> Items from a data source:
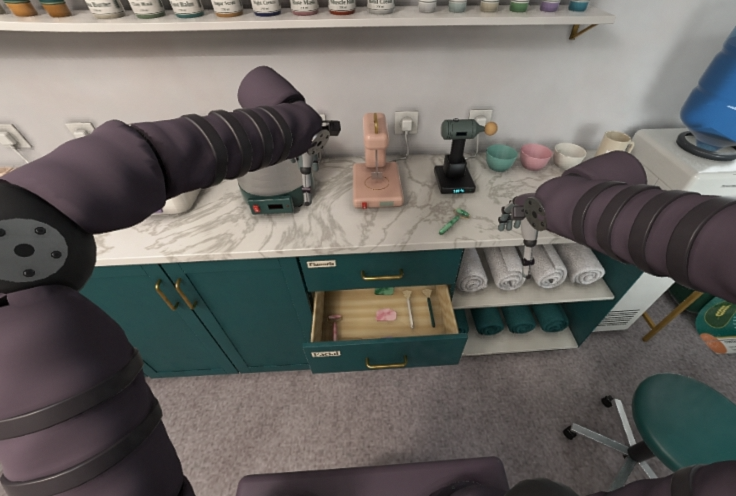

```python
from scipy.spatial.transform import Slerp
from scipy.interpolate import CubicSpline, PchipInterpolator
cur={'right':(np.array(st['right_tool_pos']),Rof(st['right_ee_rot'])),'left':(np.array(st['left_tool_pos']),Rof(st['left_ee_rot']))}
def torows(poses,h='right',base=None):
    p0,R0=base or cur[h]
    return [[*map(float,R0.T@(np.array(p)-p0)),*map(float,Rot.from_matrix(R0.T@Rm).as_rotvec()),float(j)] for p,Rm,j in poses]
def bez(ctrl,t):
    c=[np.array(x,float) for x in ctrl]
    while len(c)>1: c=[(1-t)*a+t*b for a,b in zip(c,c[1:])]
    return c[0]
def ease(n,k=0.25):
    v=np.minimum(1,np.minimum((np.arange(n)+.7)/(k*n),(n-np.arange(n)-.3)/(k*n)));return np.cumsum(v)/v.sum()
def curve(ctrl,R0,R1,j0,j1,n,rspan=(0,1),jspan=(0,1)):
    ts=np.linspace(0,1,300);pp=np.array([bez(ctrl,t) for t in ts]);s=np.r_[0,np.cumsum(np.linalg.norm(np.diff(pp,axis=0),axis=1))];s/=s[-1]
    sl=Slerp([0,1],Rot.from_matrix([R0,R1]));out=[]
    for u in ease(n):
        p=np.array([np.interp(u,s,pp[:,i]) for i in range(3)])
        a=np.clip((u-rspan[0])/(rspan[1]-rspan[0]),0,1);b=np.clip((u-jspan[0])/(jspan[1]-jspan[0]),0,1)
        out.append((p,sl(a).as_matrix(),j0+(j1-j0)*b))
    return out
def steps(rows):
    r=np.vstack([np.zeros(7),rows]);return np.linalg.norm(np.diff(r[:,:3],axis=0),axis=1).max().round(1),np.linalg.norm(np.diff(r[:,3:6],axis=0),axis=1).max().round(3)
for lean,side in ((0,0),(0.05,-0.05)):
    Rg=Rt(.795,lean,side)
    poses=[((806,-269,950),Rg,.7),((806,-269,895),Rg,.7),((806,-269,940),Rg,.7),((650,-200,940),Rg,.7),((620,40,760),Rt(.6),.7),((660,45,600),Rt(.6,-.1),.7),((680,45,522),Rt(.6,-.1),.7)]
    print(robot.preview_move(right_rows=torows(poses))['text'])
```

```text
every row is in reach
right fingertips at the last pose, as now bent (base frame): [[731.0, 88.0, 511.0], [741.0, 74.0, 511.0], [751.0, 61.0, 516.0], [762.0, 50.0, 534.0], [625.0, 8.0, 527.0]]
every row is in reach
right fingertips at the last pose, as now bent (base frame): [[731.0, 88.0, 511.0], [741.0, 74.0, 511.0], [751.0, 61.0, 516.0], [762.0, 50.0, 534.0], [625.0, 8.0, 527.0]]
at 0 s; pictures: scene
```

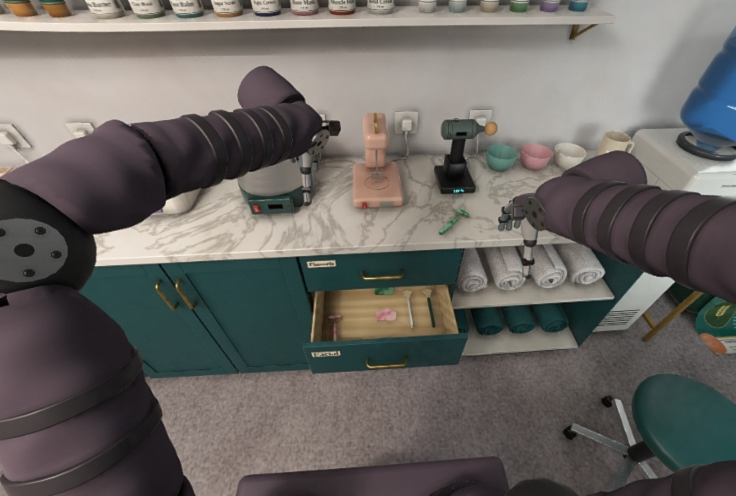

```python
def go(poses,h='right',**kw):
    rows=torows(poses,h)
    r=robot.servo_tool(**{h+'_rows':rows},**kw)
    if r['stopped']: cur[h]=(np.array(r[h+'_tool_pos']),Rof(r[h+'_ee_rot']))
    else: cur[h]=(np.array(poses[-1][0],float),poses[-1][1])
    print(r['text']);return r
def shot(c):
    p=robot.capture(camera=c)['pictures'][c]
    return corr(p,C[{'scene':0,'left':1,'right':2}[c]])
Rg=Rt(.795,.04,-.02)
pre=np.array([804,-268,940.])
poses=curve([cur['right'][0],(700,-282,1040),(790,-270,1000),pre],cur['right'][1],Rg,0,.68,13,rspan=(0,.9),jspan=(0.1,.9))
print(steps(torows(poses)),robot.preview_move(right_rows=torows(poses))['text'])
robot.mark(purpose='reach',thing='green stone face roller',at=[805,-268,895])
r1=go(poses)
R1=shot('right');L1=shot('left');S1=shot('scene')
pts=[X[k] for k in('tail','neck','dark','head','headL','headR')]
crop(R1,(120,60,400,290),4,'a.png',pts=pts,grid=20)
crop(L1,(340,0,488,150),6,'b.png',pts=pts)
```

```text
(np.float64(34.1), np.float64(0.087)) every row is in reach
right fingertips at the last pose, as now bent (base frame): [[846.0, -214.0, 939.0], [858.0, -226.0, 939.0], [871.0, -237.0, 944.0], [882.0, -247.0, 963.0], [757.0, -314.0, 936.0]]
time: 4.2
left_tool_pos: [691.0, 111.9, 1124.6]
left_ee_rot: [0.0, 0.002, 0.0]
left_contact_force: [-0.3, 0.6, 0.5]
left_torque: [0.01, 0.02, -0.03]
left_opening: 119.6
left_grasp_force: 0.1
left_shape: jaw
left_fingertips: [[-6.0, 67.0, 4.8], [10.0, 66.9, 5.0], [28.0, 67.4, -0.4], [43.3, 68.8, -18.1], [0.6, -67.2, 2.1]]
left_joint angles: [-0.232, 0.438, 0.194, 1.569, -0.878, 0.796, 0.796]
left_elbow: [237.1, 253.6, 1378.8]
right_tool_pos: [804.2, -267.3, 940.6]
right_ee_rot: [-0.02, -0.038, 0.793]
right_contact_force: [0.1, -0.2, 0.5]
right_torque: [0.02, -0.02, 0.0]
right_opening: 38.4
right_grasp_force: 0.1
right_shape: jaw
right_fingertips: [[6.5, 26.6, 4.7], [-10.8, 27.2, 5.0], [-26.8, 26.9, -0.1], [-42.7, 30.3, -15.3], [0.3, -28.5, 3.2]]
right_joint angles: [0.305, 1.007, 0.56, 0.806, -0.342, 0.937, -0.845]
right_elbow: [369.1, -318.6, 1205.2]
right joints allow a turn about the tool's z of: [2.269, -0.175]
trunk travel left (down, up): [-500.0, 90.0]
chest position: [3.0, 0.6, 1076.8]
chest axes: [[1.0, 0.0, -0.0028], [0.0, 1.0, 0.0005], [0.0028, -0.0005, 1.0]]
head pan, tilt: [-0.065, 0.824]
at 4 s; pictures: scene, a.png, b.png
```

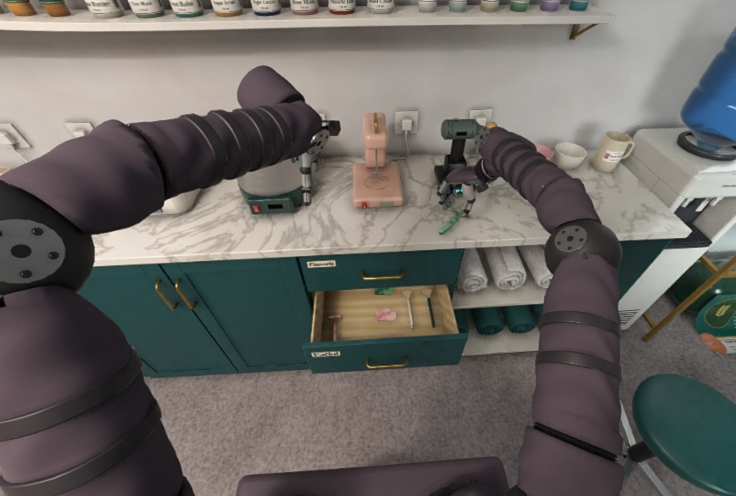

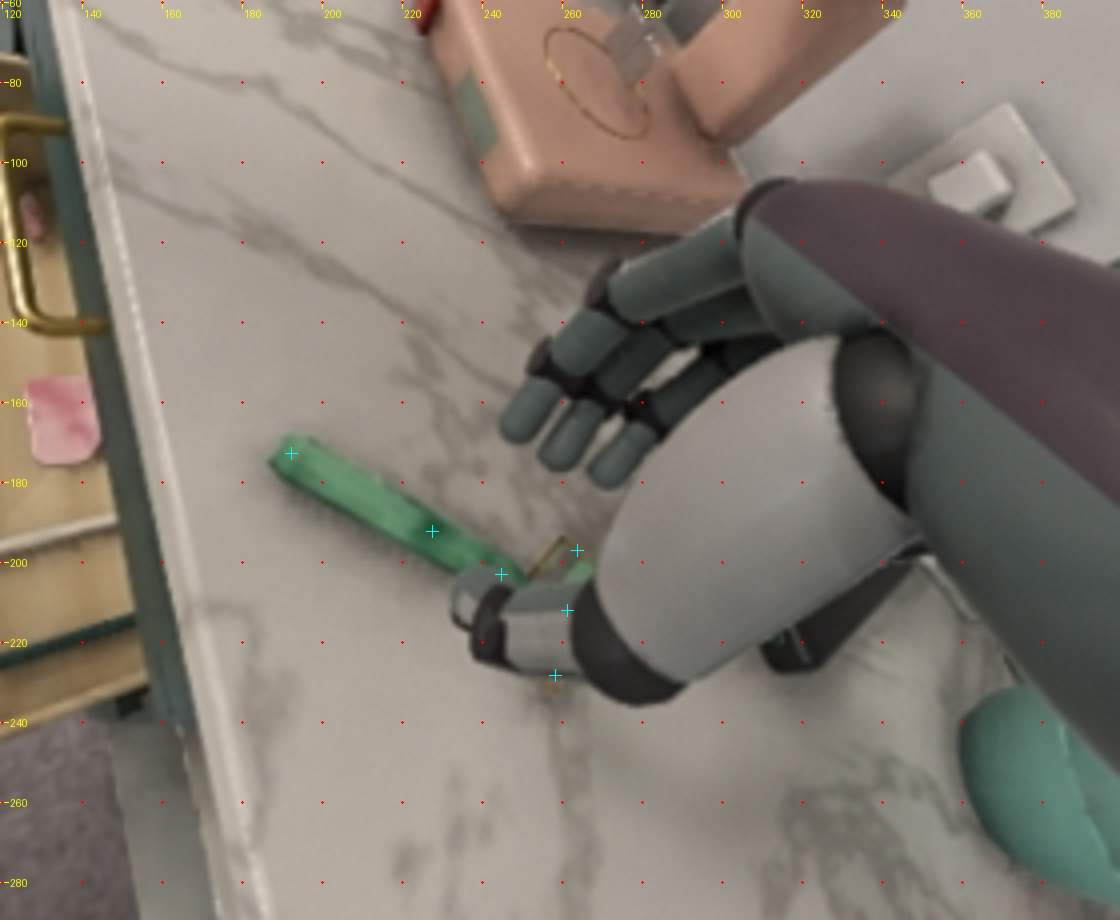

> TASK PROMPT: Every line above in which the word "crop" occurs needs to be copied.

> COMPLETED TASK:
crop(R1,(120,60,400,290),4,'a.png',pts=pts,grid=20)
crop(L1,(340,0,488,150),6,'b.png',pts=pts)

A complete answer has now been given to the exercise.